A number of struggles by workers in Poland have erupted over the last several months in response to the government’s "restructuring" measures, which have included the sell-off of state industries and steep job cuts.

Warsaw’s austerity measures come as the government negotiates the conditions for Poland’s entry into the European Union next month.

According to polls, Leznek Miller, Poland’s prime minister, elected last year as part of a coalition government of the Democratic Left Alliance Party and Polish Peasants’ Party, has seen his approval rating drop from 50 percent at the time of the elections to 34 percent this past month as the details of the final negotiations for Poland’s entry into the EU have emerged.

"Our patience is running out," Wojciech Gubik, a miner from Gliwice, told reporters. "We have families, children to support. We will fight for our jobs."

Another miner, Janusz Rados, told Polish radio, "All we want are jobs that would allow us to earn money for our families. Those politicians in Warsaw don’t seem to understand that."

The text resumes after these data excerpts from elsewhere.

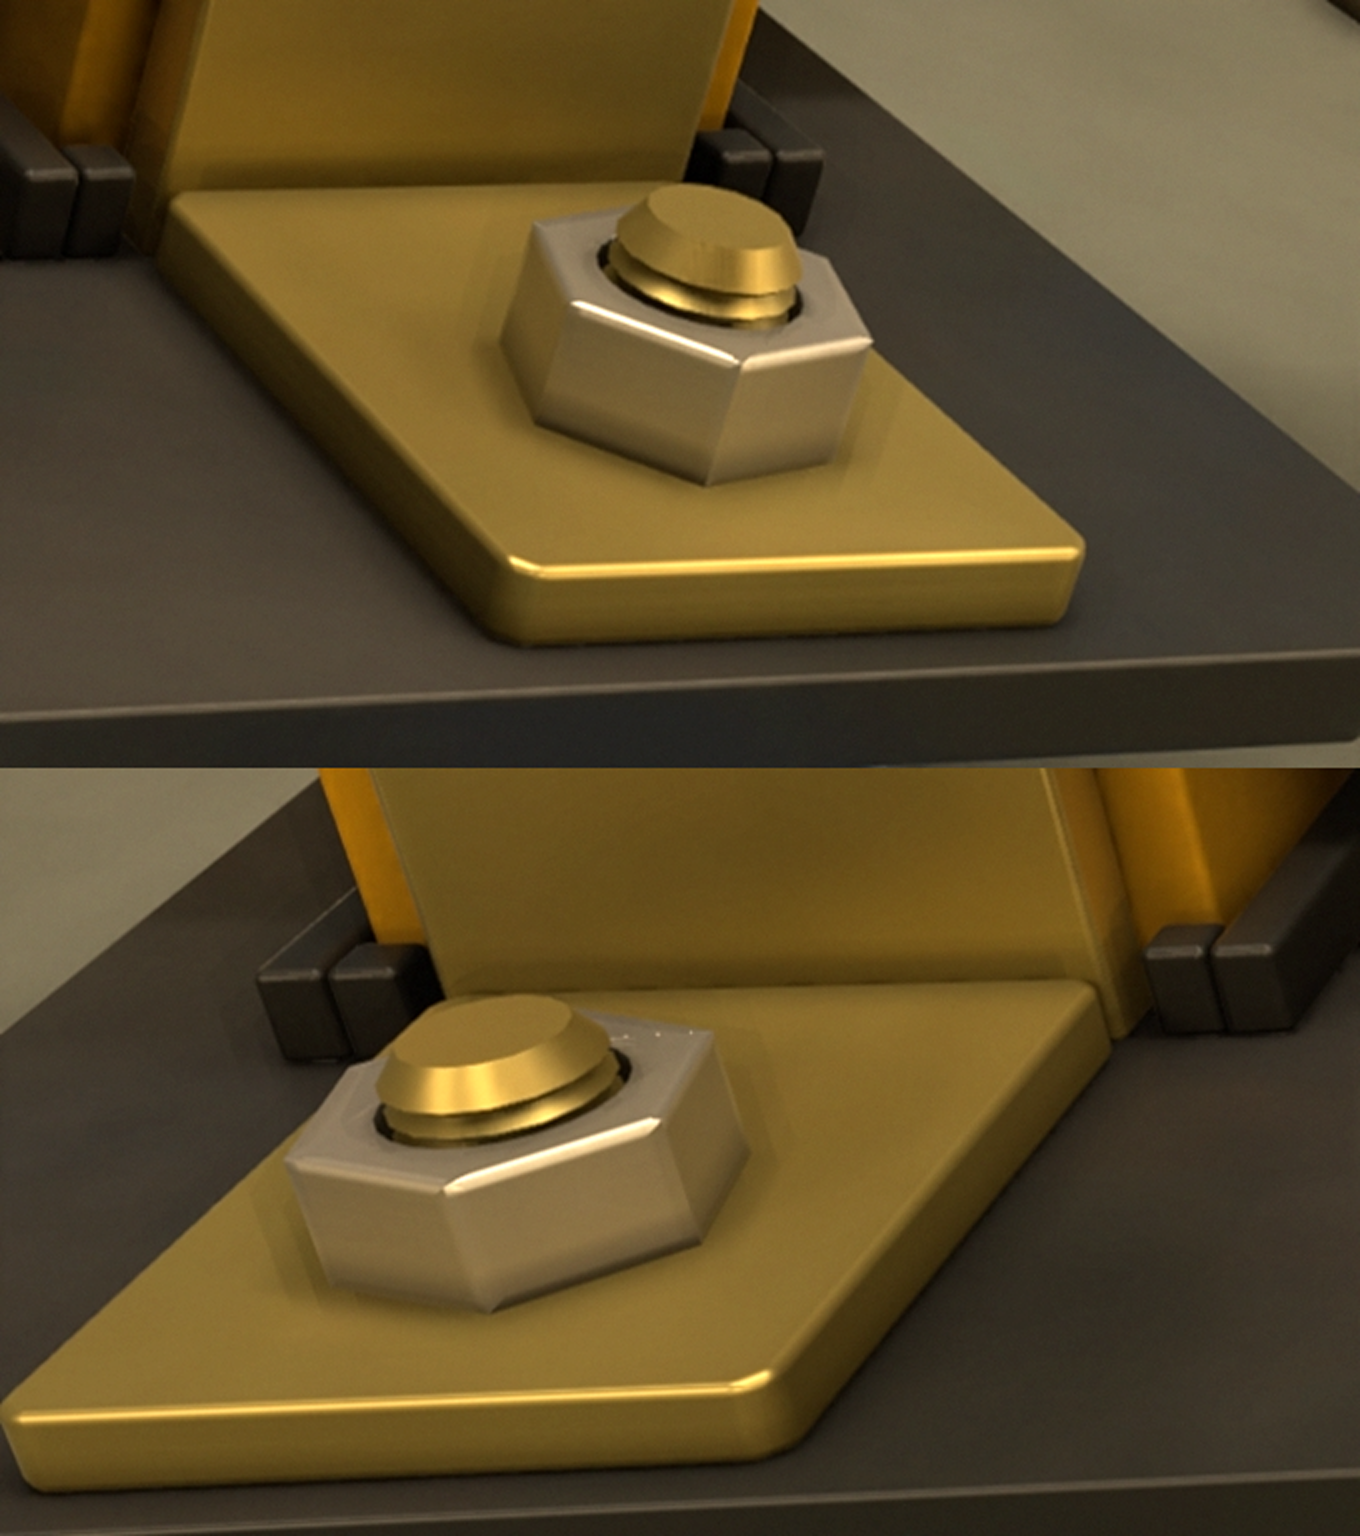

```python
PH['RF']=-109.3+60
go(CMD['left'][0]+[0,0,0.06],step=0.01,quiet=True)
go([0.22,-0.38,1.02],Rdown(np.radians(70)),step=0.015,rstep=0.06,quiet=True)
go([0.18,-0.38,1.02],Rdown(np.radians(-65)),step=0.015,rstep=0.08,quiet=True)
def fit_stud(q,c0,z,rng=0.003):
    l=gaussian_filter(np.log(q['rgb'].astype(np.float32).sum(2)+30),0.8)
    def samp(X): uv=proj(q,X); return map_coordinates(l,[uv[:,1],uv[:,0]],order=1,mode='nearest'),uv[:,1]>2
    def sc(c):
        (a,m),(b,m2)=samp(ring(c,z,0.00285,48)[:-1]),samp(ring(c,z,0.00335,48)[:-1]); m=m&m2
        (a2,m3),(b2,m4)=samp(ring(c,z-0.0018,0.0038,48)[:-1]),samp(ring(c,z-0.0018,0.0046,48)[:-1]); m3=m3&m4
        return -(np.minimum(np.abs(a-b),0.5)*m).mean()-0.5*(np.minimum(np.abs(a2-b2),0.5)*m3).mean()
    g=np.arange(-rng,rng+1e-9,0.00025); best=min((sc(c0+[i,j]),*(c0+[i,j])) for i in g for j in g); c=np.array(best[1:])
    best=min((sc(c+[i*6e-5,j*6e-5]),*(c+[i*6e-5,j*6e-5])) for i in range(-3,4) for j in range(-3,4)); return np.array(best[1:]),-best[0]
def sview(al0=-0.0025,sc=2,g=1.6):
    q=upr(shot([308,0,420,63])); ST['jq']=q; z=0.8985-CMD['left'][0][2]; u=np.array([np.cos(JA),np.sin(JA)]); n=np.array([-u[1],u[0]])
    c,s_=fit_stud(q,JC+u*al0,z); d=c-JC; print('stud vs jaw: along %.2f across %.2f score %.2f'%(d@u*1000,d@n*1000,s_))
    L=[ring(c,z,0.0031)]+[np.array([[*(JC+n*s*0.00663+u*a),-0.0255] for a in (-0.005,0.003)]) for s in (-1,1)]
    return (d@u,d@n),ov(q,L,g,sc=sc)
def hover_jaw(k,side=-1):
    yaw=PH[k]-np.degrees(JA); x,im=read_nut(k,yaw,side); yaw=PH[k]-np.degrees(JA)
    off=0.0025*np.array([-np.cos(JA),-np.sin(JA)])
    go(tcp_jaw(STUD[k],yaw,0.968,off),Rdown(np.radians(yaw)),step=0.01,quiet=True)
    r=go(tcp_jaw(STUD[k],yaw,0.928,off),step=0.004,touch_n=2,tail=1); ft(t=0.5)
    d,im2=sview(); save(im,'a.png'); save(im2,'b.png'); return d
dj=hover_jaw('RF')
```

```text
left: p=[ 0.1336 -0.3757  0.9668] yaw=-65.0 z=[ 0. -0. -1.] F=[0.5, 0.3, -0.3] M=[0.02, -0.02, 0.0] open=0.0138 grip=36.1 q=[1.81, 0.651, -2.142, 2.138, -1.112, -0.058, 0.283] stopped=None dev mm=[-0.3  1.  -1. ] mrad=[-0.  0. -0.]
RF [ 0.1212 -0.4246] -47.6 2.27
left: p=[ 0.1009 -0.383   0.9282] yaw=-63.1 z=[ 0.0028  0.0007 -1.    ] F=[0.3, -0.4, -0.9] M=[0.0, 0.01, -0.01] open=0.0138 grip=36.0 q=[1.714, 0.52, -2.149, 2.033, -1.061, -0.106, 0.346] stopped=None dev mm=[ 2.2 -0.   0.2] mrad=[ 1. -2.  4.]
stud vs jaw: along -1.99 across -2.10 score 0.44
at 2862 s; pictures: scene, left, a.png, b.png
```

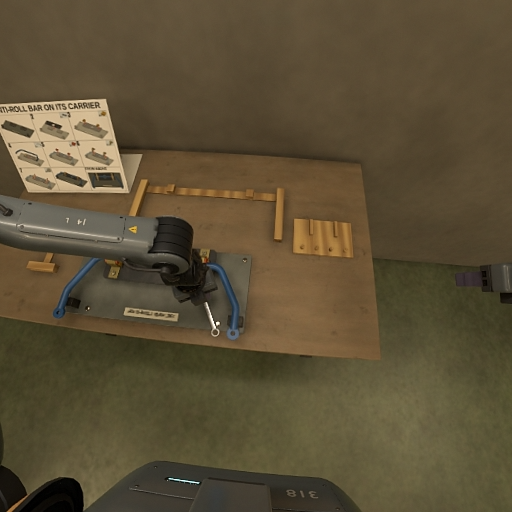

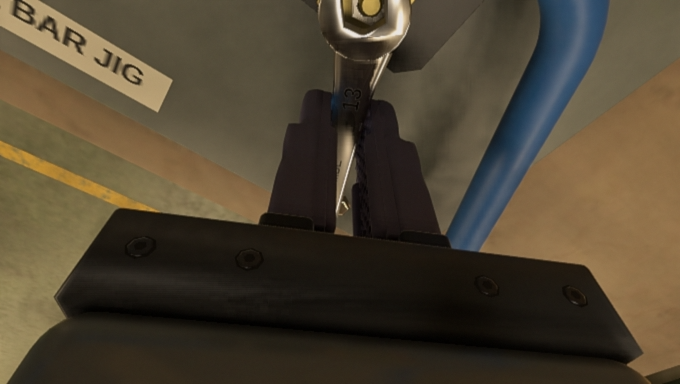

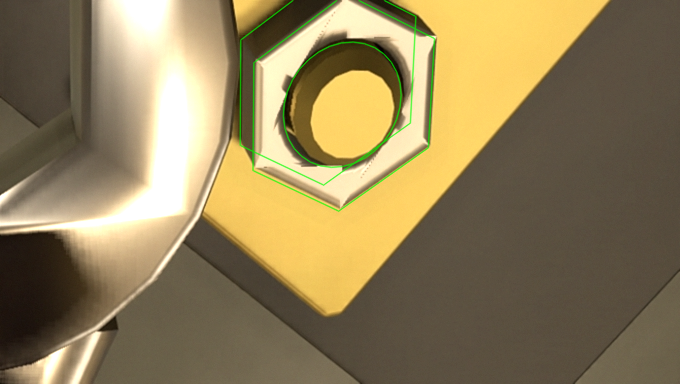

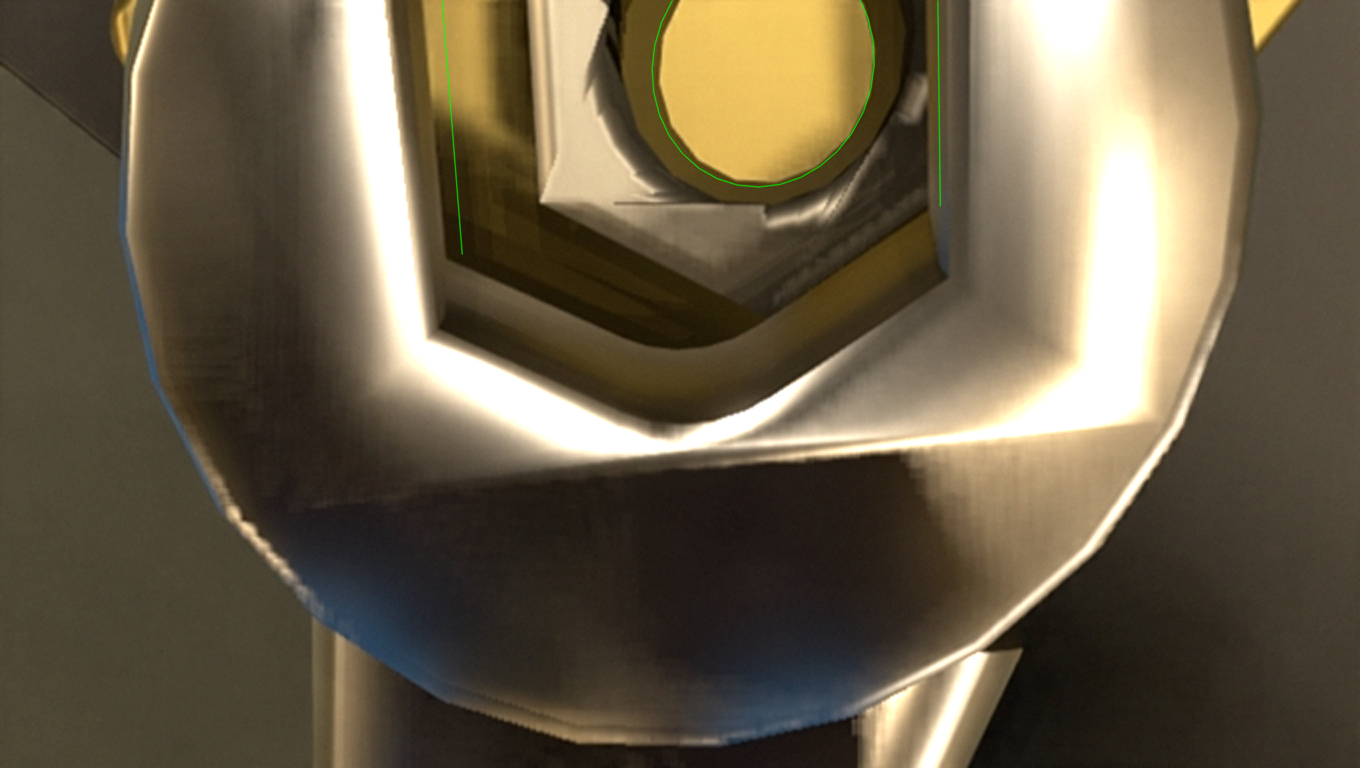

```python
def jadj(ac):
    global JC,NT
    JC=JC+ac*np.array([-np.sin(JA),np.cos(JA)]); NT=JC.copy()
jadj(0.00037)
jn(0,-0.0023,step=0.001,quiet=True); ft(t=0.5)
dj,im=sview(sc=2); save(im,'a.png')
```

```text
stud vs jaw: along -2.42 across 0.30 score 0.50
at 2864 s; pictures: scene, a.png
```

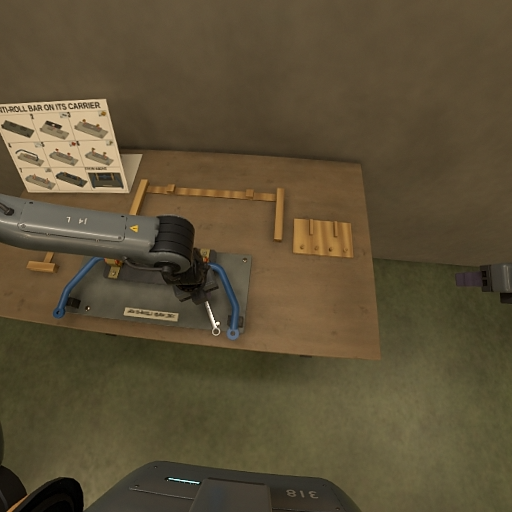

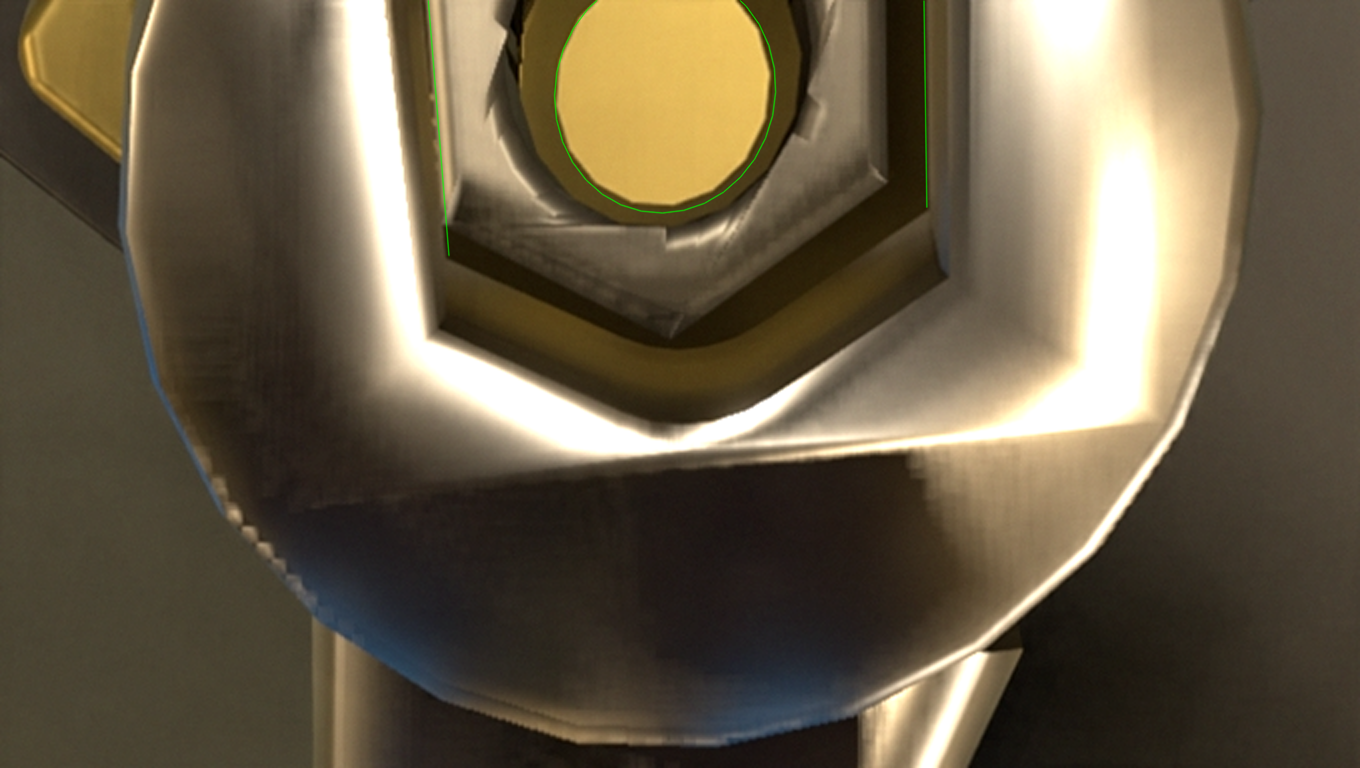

Two protest actions were organized by miners, steelworkers, and others in Warsaw last month.

Shipyard workers are locked in a struggle for pay and job protection against a shipping company that was privatized in 1990s. Meanwhile, the first privately owned coal mine was opened in the town of Zabrze early this year.

The Silesia region, one of the main coal mining and industrial centers of the country, has been hit particularly hard by the government’s measures. The official unemployment rate in that region is 30 percent, compared to the national rate of nearly 18 percent.

Coal mining jobs have been slashed from 400,000 in 1990 to 140,000 today. The government plans to close seven more mines, eliminating an additional 35,000 jobs. Warsaw’s austerity package includes measures that threaten 10,000 workers in the steel industry.

Meanwhile, between 1990 and 1997 productivity rose by 53 percent. The amount of coal extracted from one longwall face (coal seam) more than doubled from 863 tons up to 1,889 tons over the same period.

Declining working conditions have taken a bloody toll on mine workers. In the first 10 months of this year 31 miners have been killed, compared to 24 in 2001. In the worst coal mine disaster in Poland since 1987, an explosion in a Silesia mine took the lives of 10 workers in February.

The conditions that Brussels is demanding for Poland’s entry into the EU will have devastating effects on the 2.6 million people who work the land.

The current offer will provide farmers in Poland with only 25 percent of the subsidies that farmers receive in existing EU member states. Brussels is also demanding that Warsaw pay out 2.6 billion euros per year as a condition of membership.